The theft of freshly buried corpses became so bad, that mourners were forced to protect their loved ones even after the funeral. Guardhouses and night watchmen were installed into graveyards as well as strong, iron mortsafes over fresh burials.

Burke and Hare, two of Edinburgh’s most notorious residents, found a different way of doing business. William Hare ran a lodging house in Tanner's Close and when one of his tenants died before he could pay the bill, he was determined to get his money somehow. Word had spread about the shortage of bodies for medical students and Hare had an idea.

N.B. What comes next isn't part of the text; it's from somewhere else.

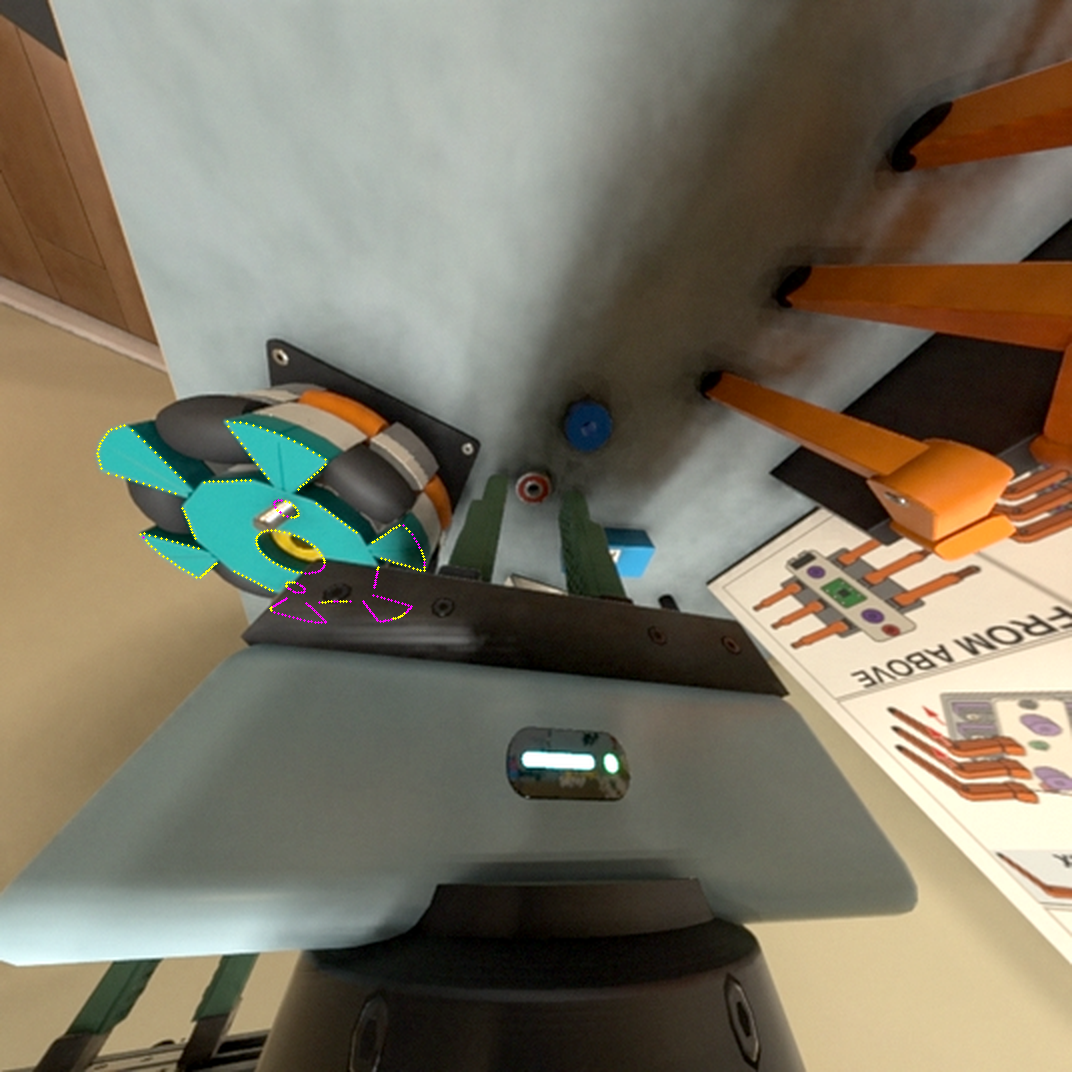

With William Burke’s help, he replaced the lodger’s body in the coffin before it could be buried and carted it along to Surgeon's Square, selling it to anatomist Robert Knox. The assistant who handed over the cash made it very clear that if any other bodies turned up, they were very welcome.

The pair could do with the extra income but getting hold of naturally occurring corpses wasn’t an easy task. Instead, over the next 10 months Burke and Hare murdered 16 people as part of their new enterprise.

Their usual technique was to lure the target back to Hare’s lodging house, fill them with cheap whisky and suffocate them in a manner that would later be named burking. While the bodies were still warm, they rushed them down the Cowgate to Knox’s door.

Eventually, the pair were caught and Hare gave Burke up to save his own skin. In return for his full, written confession, Hare was released while his partner in crime was hanged and his body used for public dissection as poetic justice. Hare might have been a free man, but he was chased out of Edinburgh.

Nobody knows where he ended up or if he carried on his murderous enterprise somewhere new.